I ripped open the envelope and out tumbled two Covid-19 rapid antigen tests but no explanatory materials. After a few seconds, it hit me. These were the tests I had ordered online from the government five weeks earlier after President Biden promised every American household could order up to four free at-home tests.

The tests’ arrival epitomized the Biden administration’s shambolic pandemic response. When Biden — who had promised in 2020 to “shut down the virus” — announced on December 21, 2021 that his administration would purchase and distribute 500 million rapid, at-home tests to Americans, it was already too little too late. And when my tests were delivered weeks later, cases of the Omicron variant — which had spread unabated throughout the vaccinated and unvaccinated populations — were already plummeting.

Omicron was first detected in South Africa in mid November 2021 and was designated a variant of concern by the World Health Organization on November 26. Multiple reports confirmed that Omicron was the most transmissible variant yet and appeared to escape vaccines’ protection against infection. The first U.S. case was identified on December 1.

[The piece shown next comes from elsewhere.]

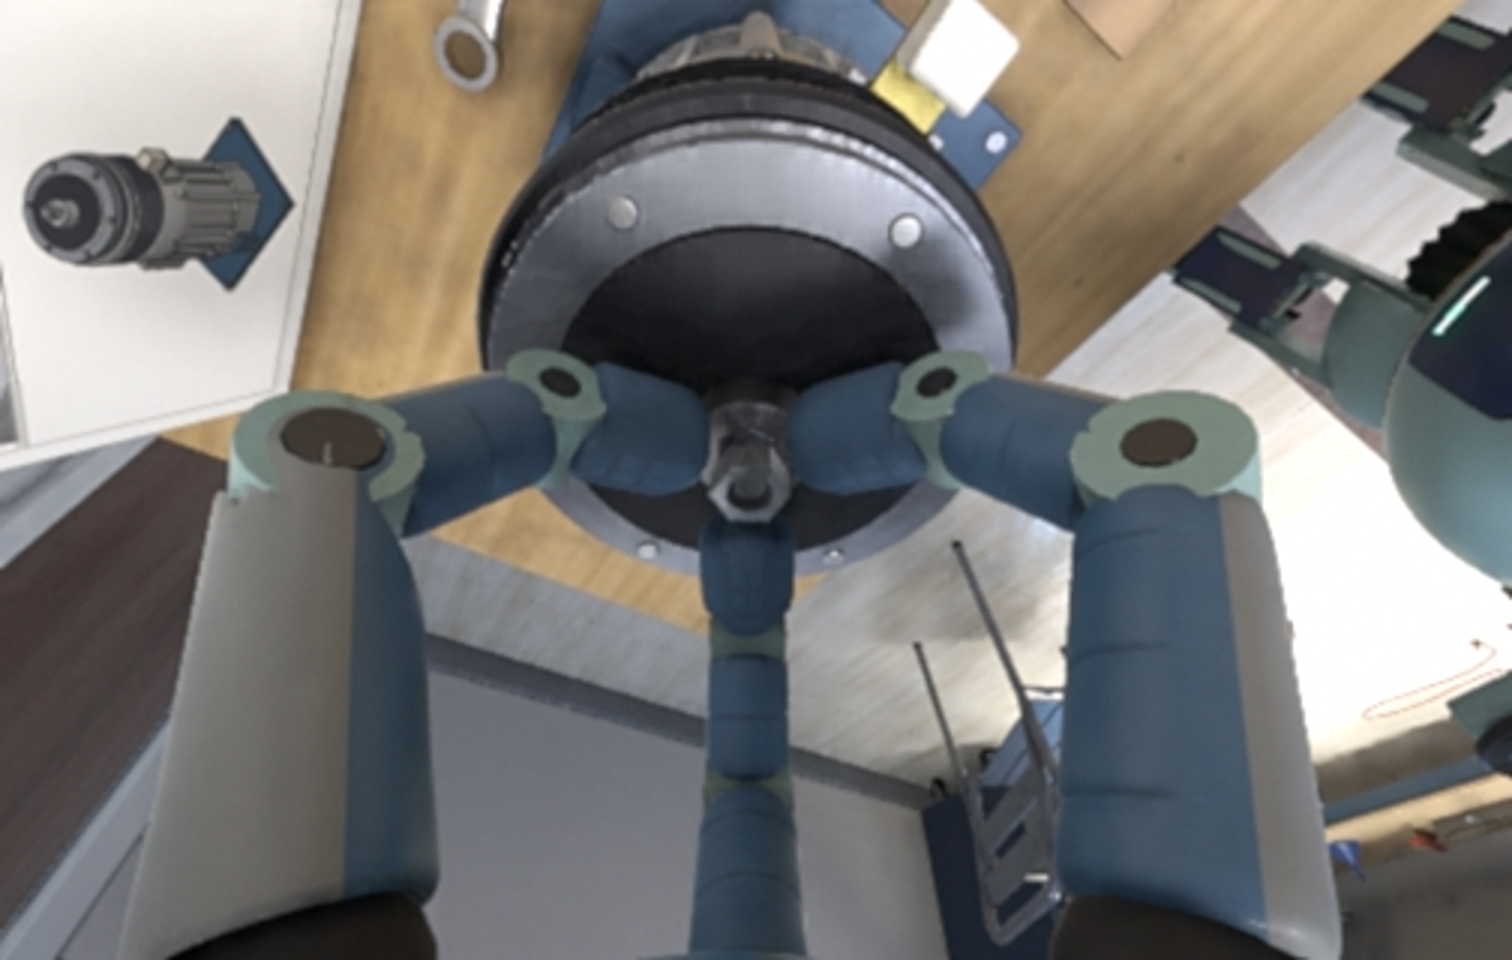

By the time President Biden acknowledged the threat of Omicron and promised free at-home tests, the variant already accounted for over 70 percent of U.S. infections. Biden tried to excuse the scarcity of tests by claiming that no one could have anticipated the arrival and spread of Omicron or the need for testing.

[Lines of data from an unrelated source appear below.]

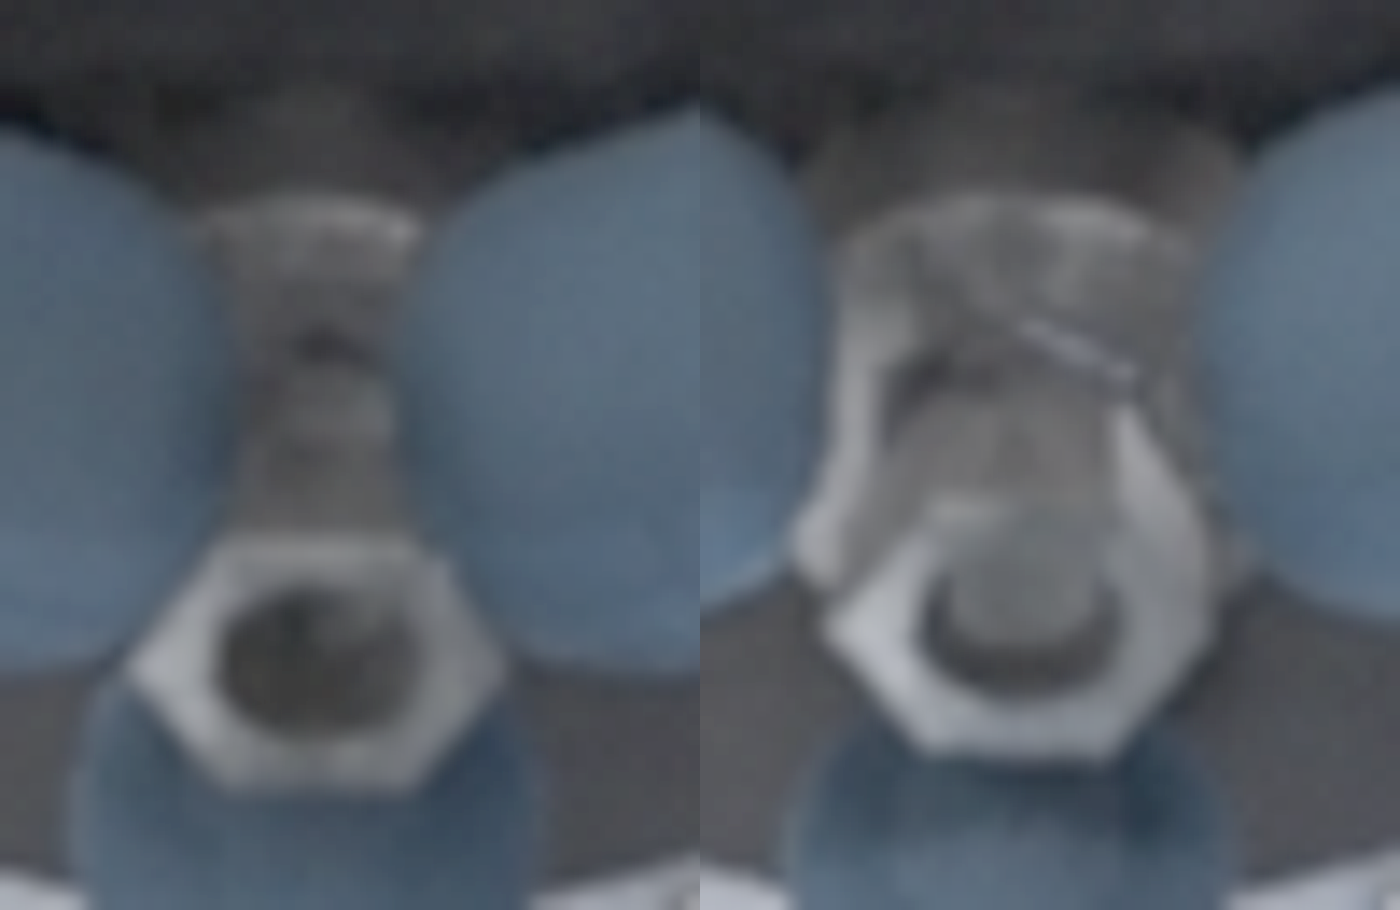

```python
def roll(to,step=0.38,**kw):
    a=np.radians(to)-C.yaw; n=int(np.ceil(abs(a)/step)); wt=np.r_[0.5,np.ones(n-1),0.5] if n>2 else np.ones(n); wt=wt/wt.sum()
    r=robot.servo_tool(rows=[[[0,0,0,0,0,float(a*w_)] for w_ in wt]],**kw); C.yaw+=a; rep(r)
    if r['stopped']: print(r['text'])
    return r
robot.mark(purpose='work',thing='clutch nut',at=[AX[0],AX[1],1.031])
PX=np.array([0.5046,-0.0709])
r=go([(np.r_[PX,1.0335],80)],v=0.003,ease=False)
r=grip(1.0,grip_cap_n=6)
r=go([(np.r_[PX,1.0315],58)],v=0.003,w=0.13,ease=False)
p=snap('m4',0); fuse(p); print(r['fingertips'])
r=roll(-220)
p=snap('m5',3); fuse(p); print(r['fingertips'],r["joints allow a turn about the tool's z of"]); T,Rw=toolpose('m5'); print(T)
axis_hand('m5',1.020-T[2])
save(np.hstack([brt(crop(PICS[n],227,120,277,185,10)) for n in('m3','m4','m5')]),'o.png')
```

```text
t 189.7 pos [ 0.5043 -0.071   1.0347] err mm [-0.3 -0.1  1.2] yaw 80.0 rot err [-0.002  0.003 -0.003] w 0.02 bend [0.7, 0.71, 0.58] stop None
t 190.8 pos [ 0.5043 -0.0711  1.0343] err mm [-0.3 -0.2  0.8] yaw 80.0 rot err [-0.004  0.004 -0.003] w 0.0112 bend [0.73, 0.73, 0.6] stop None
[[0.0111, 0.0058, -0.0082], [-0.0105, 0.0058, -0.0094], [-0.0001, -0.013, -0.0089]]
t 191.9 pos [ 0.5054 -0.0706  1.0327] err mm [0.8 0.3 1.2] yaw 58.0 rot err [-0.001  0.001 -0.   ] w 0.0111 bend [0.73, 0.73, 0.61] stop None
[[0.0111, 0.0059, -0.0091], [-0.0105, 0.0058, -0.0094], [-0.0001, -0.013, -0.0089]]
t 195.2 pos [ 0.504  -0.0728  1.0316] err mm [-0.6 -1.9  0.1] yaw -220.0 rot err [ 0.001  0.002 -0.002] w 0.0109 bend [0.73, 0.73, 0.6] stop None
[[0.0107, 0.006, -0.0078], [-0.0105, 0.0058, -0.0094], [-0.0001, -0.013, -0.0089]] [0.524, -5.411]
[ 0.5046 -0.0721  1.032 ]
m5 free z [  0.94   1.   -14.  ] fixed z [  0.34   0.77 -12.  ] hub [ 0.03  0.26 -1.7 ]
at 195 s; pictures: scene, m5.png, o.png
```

But the rapidity of Omicron spread had been known for a month. And the U.S. had only recently finished the deadly Delta surge. The need for readily available, at-home tests had long been apparent. Yet the administration waited until late December to order tests that would not be delivered until months later.

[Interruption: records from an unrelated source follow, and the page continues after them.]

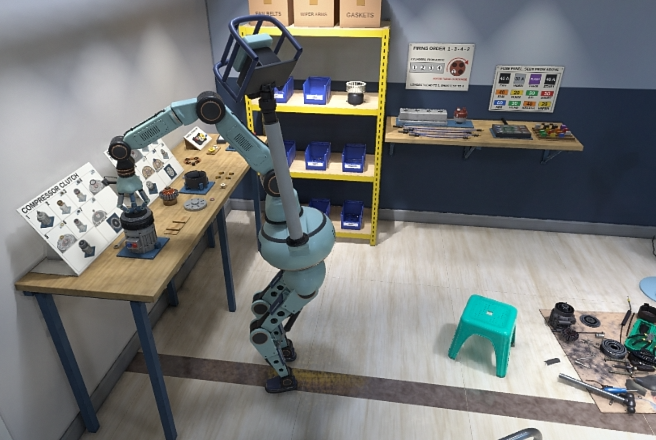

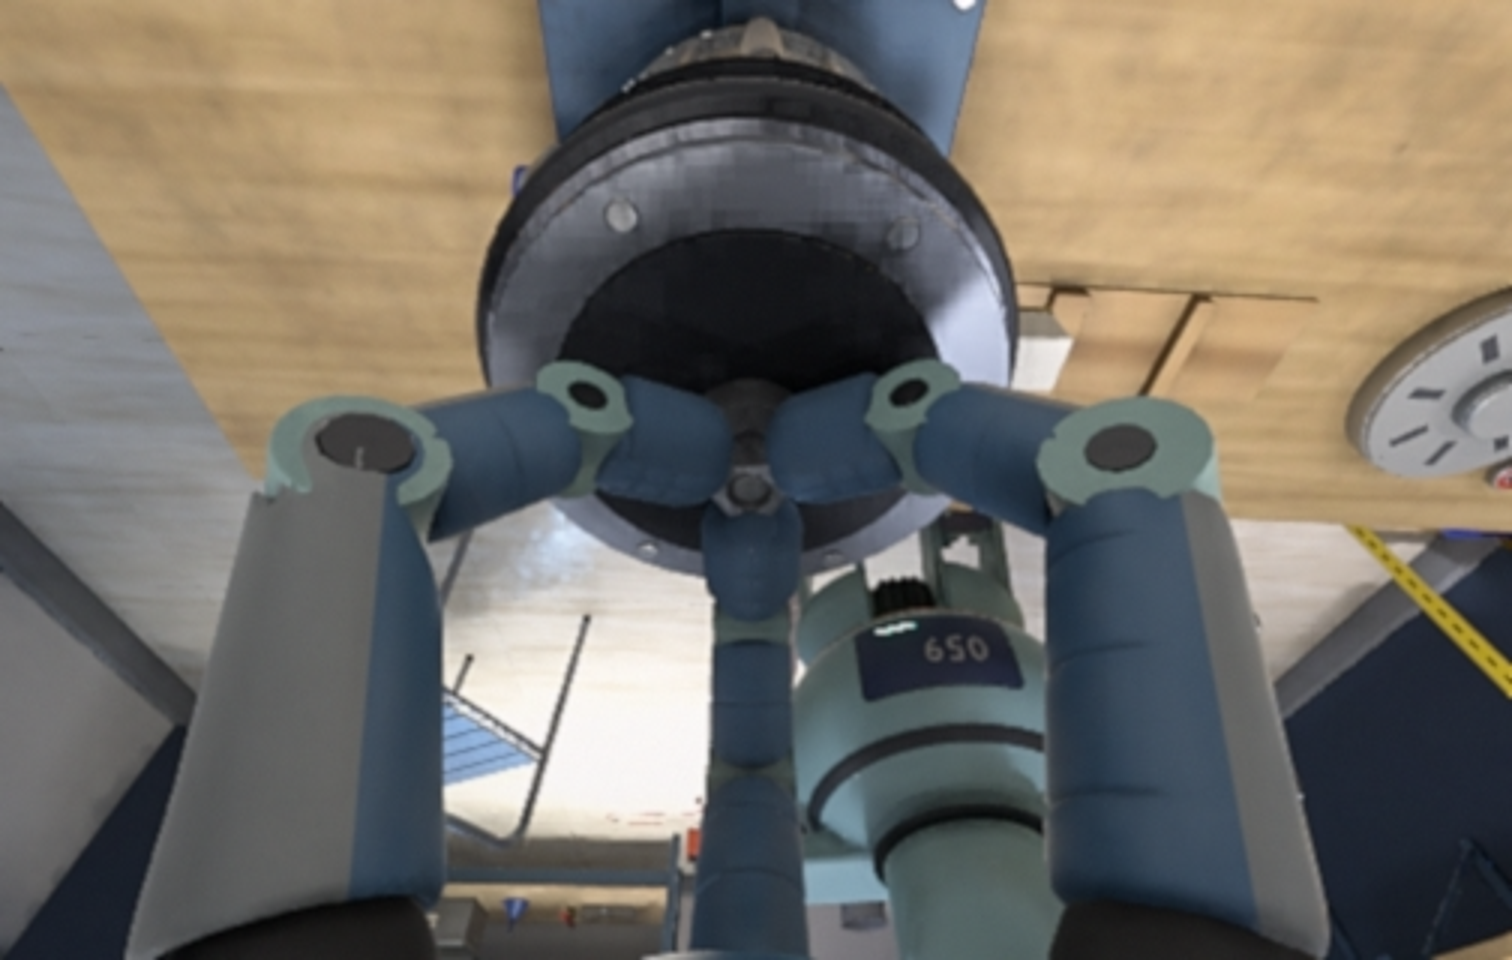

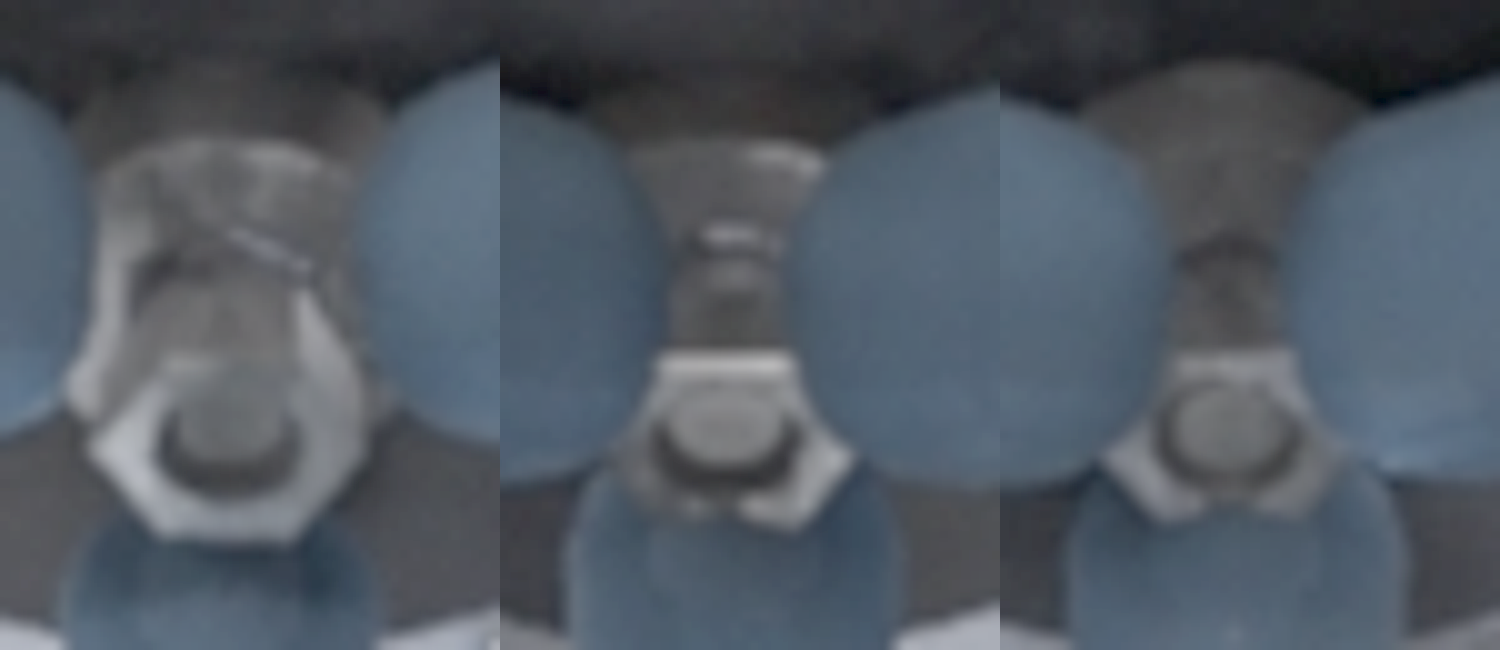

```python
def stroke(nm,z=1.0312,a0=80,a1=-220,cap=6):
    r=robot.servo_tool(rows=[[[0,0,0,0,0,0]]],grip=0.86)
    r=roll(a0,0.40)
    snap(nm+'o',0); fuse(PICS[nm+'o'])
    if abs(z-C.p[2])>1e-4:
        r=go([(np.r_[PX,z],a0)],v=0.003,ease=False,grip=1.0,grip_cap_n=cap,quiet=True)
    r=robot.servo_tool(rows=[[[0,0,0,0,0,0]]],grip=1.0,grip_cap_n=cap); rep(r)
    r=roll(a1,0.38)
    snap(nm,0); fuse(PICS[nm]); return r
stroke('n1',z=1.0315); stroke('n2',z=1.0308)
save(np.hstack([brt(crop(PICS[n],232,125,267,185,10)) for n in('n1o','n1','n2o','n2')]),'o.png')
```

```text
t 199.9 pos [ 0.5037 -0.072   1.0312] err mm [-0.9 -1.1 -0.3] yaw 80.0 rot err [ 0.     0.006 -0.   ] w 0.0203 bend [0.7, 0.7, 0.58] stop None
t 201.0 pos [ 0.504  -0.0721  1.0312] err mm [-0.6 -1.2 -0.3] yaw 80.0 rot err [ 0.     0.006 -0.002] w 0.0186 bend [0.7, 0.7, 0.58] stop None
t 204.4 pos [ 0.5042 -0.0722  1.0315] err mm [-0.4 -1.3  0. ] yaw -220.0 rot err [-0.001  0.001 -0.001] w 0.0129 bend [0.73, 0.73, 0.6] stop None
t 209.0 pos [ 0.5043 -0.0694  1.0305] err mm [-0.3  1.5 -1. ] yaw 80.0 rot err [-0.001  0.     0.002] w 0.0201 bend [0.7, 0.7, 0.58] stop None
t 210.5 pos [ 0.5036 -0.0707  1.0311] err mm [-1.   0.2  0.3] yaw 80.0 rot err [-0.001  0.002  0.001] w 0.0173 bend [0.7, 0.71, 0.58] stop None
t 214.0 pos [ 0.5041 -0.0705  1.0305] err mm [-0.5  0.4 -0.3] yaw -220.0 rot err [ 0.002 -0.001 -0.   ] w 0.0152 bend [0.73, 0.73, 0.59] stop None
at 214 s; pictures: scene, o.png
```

I, with colleague Mario Loyola, wrote in March 2020 that developing readily available, antigen-based tests that could be self-administered at home and provide results in minutes, rather than the days needed for the standard polymerase chain reaction (PCR) tests, would enhance peoples’ ability to test and avoid endangering others. Biden’s CDC director Rochelle Walensky — then head of infectious diseases at the Massachusetts General Hospital — wrote in September 2020 that “rapid, saliva-based antigen testing is an essential weapon in the fight to resume many of the activities and reopen many of the venues that comprise what we used to call ‘normal life.’ It is practical, convenient, cost-effective, and easily scaled. . . . It is time to start asking why it is taking the FDA so long to approve this essential prevention technology.”

Yet the FDA continued to drag its feet in approving rapid at-home tests. Officials fretted that antigen tests might be slightly less accurate than PCR tests even though convenience and the ability to test repeatedly more than offset the risk of erroneous results. The tests remained far less available and more expensive than in Europe. And no one in the Biden administration exhibited any sense of urgency. The administration should have made large purchases of tests ahead of time, an approach that was so successful for vaccines under Operation Warp Speed, but it failed to do so.